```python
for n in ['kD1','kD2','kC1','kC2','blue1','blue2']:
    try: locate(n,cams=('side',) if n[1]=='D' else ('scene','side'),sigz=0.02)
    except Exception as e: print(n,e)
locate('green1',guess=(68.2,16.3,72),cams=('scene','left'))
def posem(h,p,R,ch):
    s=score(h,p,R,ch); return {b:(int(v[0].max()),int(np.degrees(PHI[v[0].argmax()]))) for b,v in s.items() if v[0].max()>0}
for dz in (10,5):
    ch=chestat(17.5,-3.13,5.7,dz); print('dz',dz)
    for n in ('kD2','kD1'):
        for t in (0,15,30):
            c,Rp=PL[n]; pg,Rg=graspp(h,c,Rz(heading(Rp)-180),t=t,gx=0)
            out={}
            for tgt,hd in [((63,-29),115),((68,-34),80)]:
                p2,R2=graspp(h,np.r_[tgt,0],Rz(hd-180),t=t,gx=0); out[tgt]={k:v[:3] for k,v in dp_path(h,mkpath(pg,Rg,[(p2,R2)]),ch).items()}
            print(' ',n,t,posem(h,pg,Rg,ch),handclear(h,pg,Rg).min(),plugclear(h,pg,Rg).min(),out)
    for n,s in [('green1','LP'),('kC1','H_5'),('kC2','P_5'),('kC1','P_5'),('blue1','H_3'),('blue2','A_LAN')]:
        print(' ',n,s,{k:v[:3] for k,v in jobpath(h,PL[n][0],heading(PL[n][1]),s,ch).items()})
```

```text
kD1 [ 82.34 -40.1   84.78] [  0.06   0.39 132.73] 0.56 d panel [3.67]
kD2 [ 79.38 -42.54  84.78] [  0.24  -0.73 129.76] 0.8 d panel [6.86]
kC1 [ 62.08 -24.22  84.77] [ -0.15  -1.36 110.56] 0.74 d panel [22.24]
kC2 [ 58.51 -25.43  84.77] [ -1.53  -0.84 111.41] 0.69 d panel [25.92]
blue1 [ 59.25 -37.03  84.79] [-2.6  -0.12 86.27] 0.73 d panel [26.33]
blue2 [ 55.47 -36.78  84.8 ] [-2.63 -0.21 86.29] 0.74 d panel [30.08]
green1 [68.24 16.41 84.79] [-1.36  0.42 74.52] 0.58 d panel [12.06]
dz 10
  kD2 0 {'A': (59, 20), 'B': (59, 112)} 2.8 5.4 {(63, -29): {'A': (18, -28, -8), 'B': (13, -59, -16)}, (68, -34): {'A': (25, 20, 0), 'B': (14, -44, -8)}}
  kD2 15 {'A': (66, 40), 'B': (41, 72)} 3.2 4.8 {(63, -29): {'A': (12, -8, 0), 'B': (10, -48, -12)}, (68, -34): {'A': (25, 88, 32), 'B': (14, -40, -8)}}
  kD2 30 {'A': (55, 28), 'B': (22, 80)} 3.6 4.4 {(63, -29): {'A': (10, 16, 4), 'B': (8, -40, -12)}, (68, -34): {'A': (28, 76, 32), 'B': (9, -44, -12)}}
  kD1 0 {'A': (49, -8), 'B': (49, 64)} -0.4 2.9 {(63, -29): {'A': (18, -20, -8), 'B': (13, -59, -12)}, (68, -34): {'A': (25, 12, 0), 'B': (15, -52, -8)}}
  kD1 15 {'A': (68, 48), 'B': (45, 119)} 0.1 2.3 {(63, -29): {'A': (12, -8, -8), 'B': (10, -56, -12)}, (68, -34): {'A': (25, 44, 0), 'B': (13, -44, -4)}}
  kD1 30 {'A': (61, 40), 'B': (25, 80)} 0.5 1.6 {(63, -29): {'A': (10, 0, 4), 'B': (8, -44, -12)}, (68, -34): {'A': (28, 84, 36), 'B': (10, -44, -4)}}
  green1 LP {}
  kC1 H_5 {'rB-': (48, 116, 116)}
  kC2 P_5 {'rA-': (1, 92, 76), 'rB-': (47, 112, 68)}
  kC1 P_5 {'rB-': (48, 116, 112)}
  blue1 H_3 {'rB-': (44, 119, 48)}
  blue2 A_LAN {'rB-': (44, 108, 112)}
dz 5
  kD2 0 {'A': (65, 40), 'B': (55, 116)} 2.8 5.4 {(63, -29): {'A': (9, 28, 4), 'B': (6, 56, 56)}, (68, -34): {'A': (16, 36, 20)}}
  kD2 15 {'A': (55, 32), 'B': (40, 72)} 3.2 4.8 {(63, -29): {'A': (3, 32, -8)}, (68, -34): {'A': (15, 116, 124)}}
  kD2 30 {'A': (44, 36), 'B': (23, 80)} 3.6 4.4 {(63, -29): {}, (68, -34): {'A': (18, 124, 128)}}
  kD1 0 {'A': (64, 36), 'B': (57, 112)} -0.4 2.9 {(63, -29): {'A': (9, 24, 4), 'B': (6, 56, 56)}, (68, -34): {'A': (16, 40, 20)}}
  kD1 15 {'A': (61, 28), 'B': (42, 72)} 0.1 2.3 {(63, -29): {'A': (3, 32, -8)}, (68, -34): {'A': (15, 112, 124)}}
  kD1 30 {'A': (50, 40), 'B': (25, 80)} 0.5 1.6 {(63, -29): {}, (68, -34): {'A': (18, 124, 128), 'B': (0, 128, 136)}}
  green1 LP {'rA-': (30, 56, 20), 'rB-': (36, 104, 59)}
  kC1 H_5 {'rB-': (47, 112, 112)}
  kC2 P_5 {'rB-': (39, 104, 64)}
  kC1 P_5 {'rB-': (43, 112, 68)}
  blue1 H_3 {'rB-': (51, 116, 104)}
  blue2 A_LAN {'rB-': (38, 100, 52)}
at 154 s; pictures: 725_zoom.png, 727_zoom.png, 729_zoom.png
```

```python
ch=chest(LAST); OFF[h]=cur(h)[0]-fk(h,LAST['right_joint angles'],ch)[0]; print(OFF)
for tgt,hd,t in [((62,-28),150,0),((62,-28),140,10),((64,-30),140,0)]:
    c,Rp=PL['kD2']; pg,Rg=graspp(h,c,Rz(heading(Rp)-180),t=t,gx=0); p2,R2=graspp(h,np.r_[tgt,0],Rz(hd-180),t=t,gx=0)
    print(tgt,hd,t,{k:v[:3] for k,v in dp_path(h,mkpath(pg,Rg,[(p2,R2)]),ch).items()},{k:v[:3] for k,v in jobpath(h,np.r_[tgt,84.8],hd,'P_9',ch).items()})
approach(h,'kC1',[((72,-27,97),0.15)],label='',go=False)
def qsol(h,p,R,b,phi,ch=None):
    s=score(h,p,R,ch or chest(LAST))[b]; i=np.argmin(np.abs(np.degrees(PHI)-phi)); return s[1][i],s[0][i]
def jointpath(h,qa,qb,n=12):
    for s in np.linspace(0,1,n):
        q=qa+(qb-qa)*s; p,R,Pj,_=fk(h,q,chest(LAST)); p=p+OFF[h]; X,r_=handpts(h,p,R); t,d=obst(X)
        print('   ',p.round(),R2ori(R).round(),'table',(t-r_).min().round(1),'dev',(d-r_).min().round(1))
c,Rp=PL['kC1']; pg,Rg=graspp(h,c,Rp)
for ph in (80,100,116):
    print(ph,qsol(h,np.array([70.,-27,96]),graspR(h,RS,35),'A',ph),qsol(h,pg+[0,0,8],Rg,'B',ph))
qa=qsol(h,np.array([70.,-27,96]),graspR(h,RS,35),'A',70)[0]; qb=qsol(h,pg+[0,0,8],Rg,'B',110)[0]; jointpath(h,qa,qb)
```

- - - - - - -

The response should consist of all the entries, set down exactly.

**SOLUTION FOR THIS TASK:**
```python
for n in ['kD1','kD2','kC1','kC2','blue1','blue2']:
    try: locate(n,cams=('side',) if n[1]=='D' else ('scene','side'),sigz=0.02)
    except Exception as e: print(n,e)
locate('green1',guess=(68.2,16.3,72),cams=('scene','left'))
def posem(h,p,R,ch):
    s=score(h,p,R,ch); return {b:(int(v[0].max()),int(np.degrees(PHI[v[0].argmax()]))) for b,v in s.items() if v[0].max()>0}
for dz in (10,5):
    ch=chestat(17.5,-3.13,5.7,dz); print('dz',dz)
    for n in ('kD2','kD1'):
        for t in (0,15,30):
            c,Rp=PL[n]; pg,Rg=graspp(h,c,Rz(heading(Rp)-180),t=t,gx=0)
            out={}
            for tgt,hd in [((63,-29),115),((68,-34),80)]:
                p2,R2=graspp(h,np.r_[tgt,0],Rz(hd-180),t=t,gx=0); out[tgt]={k:v[:3] for k,v in dp_path(h,mkpath(pg,Rg,[(p2,R2)]),ch).items()}
            print(' ',n,t,posem(h,pg,Rg,ch),handclear(h,pg,Rg).min(),plugclear(h,pg,Rg).min(),out)
    for n,s in [('green1','LP'),('kC1','H_5'),('kC2','P_5'),('kC1','P_5'),('blue1','H_3'),('blue2','A_LAN')]:
        print(' ',n,s,{k:v[:3] for k,v in jobpath(h,PL[n][0],heading(PL[n][1]),s,ch).items()})
```

```text
kD1 [ 82.34 -40.1   84.78] [  0.06   0.39 132.73] 0.56 d panel [3.67]
kD2 [ 79.38 -42.54  84.78] [  0.24  -0.73 129.76] 0.8 d panel [6.86]
kC1 [ 62.08 -24.22  84.77] [ -0.15  -1.36 110.56] 0.74 d panel [22.24]
kC2 [ 58.51 -25.43  84.77] [ -1.53  -0.84 111.41] 0.69 d panel [25.92]
blue1 [ 59.25 -37.03  84.79] [-2.6  -0.12 86.27] 0.73 d panel [26.33]
blue2 [ 55.47 -36.78  84.8 ] [-2.63 -0.21 86.29] 0.74 d panel [30.08]
green1 [68.24 16.41 84.79] [-1.36  0.42 74.52] 0.58 d panel [12.06]
dz 10
  kD2 0 {'A': (59, 20), 'B': (59, 112)} 2.8 5.4 {(63, -29): {'A': (18, -28, -8), 'B': (13, -59, -16)}, (68, -34): {'A': (25, 20, 0), 'B': (14, -44, -8)}}
  kD2 15 {'A': (66, 40), 'B': (41, 72)} 3.2 4.8 {(63, -29): {'A': (12, -8, 0), 'B': (10, -48, -12)}, (68, -34): {'A': (25, 88, 32), 'B': (14, -40, -8)}}
  kD2 30 {'A': (55, 28), 'B': (22, 80)} 3.6 4.4 {(63, -29): {'A': (10, 16, 4), 'B': (8, -40, -12)}, (68, -34): {'A': (28, 76, 32), 'B': (9, -44, -12)}}
  kD1 0 {'A': (49, -8), 'B': (49, 64)} -0.4 2.9 {(63, -29): {'A': (18, -20, -8), 'B': (13, -59, -12)}, (68, -34): {'A': (25, 12, 0), 'B': (15, -52, -8)}}
  kD1 15 {'A': (68, 48), 'B': (45, 119)} 0.1 2.3 {(63, -29): {'A': (12, -8, -8), 'B': (10, -56, -12)}, (68, -34): {'A': (25, 44, 0), 'B': (13, -44, -4)}}
  kD1 30 {'A': (61, 40), 'B': (25, 80)} 0.5 1.6 {(63, -29): {'A': (10, 0, 4), 'B': (8, -44, -12)}, (68, -34): {'A': (28, 84, 36), 'B': (10, -44, -4)}}
  green1 LP {}
  kC1 H_5 {'rB-': (48, 116, 116)}
  kC2 P_5 {'rA-': (1, 92, 76), 'rB-': (47, 112, 68)}
  kC1 P_5 {'rB-': (48, 116, 112)}
  blue1 H_3 {'rB-': (44, 119, 48)}
  blue2 A_LAN {'rB-': (44, 108, 112)}
dz 5
  kD2 0 {'A': (65, 40), 'B': (55, 116)} 2.8 5.4 {(63, -29): {'A': (9, 28, 4), 'B': (6, 56, 56)}, (68, -34): {'A': (16, 36, 20)}}
  kD2 15 {'A': (55, 32), 'B': (40, 72)} 3.2 4.8 {(63, -29): {'A': (3, 32, -8)}, (68, -34): {'A': (15, 116, 124)}}
  kD2 30 {'A': (44, 36), 'B': (23, 80)} 3.6 4.4 {(63, -29): {}, (68, -34): {'A': (18, 124, 128)}}
  kD1 0 {'A': (64, 36), 'B': (57, 112)} -0.4 2.9 {(63, -29): {'A': (9, 24, 4), 'B': (6, 56, 56)}, (68, -34): {'A': (16, 40, 20)}}
  kD1 15 {'A': (61, 28), 'B': (42, 72)} 0.1 2.3 {(63, -29): {'A': (3, 32, -8)}, (68, -34): {'A': (15, 112, 124)}}
  kD1 30 {'A': (50, 40), 'B': (25, 80)} 0.5 1.6 {(63, -29): {}, (68, -34): {'A': (18, 124, 128), 'B': (0, 128, 136)}}
  green1 LP {'rA-': (30, 56, 20), 'rB-': (36, 104, 59)}
  kC1 H_5 {'rB-': (47, 112, 112)}
  kC2 P_5 {'rB-': (39, 104, 64)}
  kC1 P_5 {'rB-': (43, 112, 68)}
  blue1 H_3 {'rB-': (51, 116, 104)}
  blue2 A_LAN {'rB-': (38, 100, 52)}
at 154 s; pictures: 725_zoom.png, 727_zoom.png, 729_zoom.png
```

```python
ch=chest(LAST); OFF[h]=cur(h)[0]-fk(h,LAST['right_joint angles'],ch)[0]; print(OFF)
for tgt,hd,t in [((62,-28),150,0),((62,-28),140,10),((64,-30),140,0)]:
    c,Rp=PL['kD2']; pg,Rg=graspp(h,c,Rz(heading(Rp)-180),t=t,gx=0); p2,R2=graspp(h,np.r_[tgt,0],Rz(hd-180),t=t,gx=0)
    print(tgt,hd,t,{k:v[:3] for k,v in dp_path(h,mkpath(pg,Rg,[(p2,R2)]),ch).items()},{k:v[:3] for k,v in jobpath(h,np.r_[tgt,84.8],hd,'P_9',ch).items()})
approach(h,'kC1',[((72,-27,97),0.15)],label='',go=False)
def qsol(h,p,R,b,phi,ch=None):
    s=score(h,p,R,ch or chest(LAST))[b]; i=np.argmin(np.abs(np.degrees(PHI)-phi)); return s[1][i],s[0][i]
def jointpath(h,qa,qb,n=12):
    for s in np.linspace(0,1,n):
        q=qa+(qb-qa)*s; p,R,Pj,_=fk(h,q,chest(LAST)); p=p+OFF[h]; X,r_=handpts(h,p,R); t,d=obst(X)
        print('   ',p.round(),R2ori(R).round(),'table',(t-r_).min().round(1),'dev',(d-r_).min().round(1))
c,Rp=PL['kC1']; pg,Rg=graspp(h,c,Rp)
for ph in (80,100,116):
    print(ph,qsol(h,np.array([70.,-27,96]),graspR(h,RS,35),'A',ph),qsol(h,pg+[0,0,8],Rg,'B',ph))
qa=qsol(h,np.array([70.,-27,96]),graspR(h,RS,35),'A',70)[0]; qb=qsol(h,pg+[0,0,8],Rg,'B',110)[0]; jointpath(h,qa,qb)
```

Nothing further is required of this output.